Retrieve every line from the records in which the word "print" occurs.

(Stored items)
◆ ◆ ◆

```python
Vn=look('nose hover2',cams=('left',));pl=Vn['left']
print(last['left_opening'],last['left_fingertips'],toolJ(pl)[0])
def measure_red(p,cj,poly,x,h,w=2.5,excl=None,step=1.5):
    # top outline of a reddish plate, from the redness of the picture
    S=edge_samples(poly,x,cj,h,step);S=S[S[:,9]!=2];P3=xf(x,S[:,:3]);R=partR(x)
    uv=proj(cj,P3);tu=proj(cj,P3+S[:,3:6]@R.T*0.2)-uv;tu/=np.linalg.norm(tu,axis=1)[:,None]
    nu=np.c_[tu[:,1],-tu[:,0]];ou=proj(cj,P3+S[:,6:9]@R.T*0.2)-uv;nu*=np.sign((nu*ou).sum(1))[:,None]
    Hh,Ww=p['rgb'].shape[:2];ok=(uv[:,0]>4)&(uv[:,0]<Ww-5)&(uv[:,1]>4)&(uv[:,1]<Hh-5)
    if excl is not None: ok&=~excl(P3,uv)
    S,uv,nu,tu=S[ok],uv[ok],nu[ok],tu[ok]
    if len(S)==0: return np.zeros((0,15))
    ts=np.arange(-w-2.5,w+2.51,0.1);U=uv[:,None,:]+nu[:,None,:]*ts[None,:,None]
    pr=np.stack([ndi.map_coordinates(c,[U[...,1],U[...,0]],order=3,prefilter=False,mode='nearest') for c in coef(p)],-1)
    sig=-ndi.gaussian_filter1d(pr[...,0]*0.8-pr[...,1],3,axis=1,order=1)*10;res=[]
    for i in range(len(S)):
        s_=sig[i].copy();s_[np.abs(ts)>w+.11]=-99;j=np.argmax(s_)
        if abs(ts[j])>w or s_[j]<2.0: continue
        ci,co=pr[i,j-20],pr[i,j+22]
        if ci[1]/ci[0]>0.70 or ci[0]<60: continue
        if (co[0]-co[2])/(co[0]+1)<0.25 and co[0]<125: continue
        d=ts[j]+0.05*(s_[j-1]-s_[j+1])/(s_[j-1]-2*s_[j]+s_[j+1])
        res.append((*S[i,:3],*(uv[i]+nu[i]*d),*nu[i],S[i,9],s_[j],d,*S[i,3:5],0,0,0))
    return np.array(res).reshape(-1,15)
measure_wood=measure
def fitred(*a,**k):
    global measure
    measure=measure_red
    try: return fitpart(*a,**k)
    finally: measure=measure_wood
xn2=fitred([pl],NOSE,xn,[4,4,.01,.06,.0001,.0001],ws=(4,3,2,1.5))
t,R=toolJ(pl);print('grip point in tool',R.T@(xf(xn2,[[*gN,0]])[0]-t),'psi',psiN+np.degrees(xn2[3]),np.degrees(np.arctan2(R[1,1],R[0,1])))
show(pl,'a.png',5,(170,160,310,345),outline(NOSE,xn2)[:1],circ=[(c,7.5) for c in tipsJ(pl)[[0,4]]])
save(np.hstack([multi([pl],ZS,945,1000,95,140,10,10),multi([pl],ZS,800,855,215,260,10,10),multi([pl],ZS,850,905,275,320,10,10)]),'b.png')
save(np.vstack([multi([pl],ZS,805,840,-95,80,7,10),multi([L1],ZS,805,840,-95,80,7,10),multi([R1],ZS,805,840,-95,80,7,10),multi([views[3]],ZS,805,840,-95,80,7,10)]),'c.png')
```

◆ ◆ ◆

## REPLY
print(last['left_opening'],last['left_fingertips'],toolJ(pl)[0])
t,R=toolJ(pl);print('grip point in tool',R.T@(xf(xn2,[[*gN,0]])[0]-t),'psi',psiN+np.degrees(xn2[3]),np.degrees(np.arctan2(R[1,1],R[0,1])))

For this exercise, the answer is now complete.